Quindi, avvicinatosi a Pinocchio, cominciò a fargli molte carezze, e, fra le altre cose, gli domandò:
 
– Com’hai fatto a scuoprire il complotto di queste quattro ladroncelle? E dire che Melampo, il mio fido Melampo, non s’era mai accorto di nulla…
 
Il burattino, allora, avrebbe potuto raccontare quel che sapeva: avrebbe potuto, cioè, raccontare i patti vergognosi che passavano fra il cane e le faine: ma ricordatosi che il cane era morto, pensò subito dentro di sé: – A che serve accusare i morti?… I morti son morti, e la miglior cosa che si possa fare è quella di lasciarli in pace!…
 
– All’arrivo delle faine sull’aia, eri sveglio o dormivi? – continuò a chiedergli il contadino.
 
– Dormivo, – rispose Pinocchio, – ma le faine mi hanno svegliato coi loro chiacchiericci, e una è venuta fin qui al casotto per dirmi: «Se prometti di non abbaiare e di non svegliare il padrone, noi ti regaleremo una pollastra bell’e pelata!…». Capite, eh? Avere la sfacciataggine di fare a me una simile proposta!
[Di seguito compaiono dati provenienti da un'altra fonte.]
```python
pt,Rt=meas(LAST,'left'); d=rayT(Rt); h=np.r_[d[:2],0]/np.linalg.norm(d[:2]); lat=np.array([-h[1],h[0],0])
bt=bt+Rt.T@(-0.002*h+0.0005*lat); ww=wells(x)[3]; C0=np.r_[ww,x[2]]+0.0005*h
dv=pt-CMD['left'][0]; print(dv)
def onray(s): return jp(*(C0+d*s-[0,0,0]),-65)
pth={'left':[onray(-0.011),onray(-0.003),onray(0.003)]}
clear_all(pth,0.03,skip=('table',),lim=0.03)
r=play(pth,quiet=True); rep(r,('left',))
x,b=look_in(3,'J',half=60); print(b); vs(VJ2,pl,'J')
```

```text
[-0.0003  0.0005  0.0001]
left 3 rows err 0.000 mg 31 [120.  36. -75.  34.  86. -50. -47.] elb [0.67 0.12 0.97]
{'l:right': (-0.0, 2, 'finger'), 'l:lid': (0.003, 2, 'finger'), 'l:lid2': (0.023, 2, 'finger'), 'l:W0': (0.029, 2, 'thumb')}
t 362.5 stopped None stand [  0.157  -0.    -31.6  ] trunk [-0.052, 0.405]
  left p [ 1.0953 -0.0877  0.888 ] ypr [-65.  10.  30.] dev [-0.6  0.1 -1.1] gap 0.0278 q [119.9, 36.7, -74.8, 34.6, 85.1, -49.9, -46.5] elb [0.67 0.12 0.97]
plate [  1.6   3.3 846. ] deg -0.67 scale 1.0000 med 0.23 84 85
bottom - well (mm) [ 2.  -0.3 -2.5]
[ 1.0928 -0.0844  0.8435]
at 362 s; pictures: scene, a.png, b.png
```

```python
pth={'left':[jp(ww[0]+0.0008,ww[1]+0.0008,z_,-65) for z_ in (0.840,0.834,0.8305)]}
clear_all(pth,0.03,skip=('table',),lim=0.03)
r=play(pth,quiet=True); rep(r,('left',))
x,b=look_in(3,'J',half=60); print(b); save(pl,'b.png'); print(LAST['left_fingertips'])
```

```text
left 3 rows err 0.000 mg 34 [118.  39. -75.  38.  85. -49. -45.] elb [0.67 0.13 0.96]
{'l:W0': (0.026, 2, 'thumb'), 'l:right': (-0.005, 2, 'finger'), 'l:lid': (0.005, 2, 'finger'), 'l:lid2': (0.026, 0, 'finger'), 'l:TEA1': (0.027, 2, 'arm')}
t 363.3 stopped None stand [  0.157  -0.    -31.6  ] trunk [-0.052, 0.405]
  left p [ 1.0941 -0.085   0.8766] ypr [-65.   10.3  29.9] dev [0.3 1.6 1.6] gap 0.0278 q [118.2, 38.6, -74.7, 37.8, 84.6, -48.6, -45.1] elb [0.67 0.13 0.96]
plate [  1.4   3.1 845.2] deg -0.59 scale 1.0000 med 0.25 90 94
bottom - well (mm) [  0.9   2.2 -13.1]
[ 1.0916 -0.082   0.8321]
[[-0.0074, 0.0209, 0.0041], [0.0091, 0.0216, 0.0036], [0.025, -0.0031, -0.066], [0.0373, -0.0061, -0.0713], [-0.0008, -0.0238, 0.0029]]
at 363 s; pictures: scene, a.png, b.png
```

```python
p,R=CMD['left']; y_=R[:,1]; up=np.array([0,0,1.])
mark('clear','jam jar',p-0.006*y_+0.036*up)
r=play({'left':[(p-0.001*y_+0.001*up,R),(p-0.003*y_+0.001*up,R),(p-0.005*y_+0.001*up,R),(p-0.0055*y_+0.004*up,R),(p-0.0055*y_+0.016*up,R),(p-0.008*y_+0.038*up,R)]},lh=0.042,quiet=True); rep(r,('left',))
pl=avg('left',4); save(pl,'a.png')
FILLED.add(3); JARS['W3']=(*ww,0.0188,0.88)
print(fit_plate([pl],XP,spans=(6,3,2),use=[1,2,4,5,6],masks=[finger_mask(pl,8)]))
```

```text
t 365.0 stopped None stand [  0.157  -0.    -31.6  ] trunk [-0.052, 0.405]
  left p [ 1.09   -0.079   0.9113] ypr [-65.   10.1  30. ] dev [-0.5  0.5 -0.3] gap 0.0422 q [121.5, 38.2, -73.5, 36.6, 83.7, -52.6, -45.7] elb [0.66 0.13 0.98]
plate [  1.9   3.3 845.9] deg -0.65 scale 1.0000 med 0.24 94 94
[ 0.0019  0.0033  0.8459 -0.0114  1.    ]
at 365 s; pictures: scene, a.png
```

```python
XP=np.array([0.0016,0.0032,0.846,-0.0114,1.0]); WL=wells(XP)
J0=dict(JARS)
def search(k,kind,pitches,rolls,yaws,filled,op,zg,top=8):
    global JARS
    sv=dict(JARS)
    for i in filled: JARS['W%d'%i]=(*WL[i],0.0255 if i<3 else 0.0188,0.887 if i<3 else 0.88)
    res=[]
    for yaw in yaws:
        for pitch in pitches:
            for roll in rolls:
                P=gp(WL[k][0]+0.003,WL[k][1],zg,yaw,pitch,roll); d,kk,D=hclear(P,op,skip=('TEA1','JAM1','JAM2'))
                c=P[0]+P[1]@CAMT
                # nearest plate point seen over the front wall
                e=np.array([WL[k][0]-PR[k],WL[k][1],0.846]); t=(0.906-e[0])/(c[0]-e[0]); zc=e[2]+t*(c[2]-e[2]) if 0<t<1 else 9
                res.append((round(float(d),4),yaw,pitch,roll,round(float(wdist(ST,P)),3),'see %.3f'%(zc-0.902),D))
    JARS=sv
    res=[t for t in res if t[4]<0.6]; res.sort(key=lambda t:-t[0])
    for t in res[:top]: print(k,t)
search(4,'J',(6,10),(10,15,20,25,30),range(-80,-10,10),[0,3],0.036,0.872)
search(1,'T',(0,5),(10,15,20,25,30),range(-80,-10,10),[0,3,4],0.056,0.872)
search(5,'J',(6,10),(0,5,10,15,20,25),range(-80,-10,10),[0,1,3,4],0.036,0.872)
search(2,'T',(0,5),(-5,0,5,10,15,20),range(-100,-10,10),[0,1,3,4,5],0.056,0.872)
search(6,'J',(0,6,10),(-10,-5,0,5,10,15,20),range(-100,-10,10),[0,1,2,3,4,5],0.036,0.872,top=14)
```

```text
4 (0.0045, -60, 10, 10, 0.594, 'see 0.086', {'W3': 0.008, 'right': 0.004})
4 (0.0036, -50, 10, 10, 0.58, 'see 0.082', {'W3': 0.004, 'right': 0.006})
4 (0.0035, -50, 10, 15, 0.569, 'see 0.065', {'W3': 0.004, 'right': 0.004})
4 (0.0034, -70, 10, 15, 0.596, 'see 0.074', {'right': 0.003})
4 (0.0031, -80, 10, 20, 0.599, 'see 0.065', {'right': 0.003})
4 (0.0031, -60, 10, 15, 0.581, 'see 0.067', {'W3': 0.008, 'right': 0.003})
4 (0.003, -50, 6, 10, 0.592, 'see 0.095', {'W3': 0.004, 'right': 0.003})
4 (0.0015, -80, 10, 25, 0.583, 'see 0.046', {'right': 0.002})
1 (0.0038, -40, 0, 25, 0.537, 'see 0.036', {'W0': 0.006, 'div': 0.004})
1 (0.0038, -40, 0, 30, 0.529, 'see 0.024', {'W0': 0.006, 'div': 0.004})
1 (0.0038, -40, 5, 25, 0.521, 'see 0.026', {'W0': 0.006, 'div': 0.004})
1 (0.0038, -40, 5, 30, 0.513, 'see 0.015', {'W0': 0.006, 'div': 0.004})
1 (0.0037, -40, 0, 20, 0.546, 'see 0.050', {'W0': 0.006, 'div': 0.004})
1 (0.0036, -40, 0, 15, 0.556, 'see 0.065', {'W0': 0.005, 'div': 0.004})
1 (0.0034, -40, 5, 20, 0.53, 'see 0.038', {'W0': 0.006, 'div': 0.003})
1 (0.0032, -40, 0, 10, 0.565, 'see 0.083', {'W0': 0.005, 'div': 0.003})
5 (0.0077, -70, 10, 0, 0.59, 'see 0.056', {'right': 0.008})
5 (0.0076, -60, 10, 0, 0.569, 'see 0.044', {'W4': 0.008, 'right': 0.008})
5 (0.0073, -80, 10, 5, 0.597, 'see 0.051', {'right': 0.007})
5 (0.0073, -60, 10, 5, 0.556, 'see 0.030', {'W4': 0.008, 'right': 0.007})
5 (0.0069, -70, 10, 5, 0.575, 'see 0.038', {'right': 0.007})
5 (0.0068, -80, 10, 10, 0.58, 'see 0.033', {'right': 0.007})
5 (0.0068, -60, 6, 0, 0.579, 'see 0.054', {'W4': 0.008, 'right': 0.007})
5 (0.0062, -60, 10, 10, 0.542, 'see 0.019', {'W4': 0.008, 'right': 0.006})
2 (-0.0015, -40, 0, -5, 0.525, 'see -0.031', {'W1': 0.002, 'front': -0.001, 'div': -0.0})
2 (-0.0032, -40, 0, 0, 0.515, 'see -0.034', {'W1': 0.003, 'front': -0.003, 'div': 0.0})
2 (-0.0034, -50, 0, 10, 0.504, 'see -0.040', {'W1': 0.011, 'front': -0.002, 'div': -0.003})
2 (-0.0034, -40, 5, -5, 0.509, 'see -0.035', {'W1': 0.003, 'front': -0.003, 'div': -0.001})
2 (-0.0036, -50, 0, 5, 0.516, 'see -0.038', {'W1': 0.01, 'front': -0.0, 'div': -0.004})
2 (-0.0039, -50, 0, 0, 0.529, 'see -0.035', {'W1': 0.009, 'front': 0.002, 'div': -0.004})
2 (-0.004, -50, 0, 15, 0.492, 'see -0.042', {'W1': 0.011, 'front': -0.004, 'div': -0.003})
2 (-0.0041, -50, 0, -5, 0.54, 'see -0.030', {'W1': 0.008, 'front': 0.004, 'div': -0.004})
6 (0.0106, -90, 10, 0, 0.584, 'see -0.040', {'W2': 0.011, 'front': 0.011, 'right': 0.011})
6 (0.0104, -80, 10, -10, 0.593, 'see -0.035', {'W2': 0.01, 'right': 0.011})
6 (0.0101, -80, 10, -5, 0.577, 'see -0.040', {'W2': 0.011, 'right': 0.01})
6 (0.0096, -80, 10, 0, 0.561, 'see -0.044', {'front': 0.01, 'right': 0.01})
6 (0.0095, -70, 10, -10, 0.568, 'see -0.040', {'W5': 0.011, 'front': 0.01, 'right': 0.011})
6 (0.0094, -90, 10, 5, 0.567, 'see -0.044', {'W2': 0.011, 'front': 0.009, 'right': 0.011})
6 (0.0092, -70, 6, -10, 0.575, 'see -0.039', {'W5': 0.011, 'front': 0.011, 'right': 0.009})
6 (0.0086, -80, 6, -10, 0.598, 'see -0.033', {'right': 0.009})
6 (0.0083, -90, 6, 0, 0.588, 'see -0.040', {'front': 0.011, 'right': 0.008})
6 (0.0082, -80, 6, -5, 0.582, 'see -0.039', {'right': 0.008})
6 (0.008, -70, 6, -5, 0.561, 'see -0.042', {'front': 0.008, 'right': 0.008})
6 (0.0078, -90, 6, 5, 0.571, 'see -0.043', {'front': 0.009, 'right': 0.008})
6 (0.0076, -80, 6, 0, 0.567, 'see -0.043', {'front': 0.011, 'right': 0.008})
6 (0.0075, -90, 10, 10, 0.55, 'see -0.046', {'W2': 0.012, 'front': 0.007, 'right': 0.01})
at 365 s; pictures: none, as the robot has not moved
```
Perché bisogna sapere che io sono un burattino, che avrò tutti i difetti di questo mondo: ma non avrò mai quello di star di balla e di reggere il sacco alla gente disonesta!
 
– Bravo ragazzo! – gridò il contadino, battendogli sur una spalla. – Cotesti sentimenti ti fanno onore: e per provarti la mia grande soddisfazione, ti lascio libero fin d’ora di tornare a casa.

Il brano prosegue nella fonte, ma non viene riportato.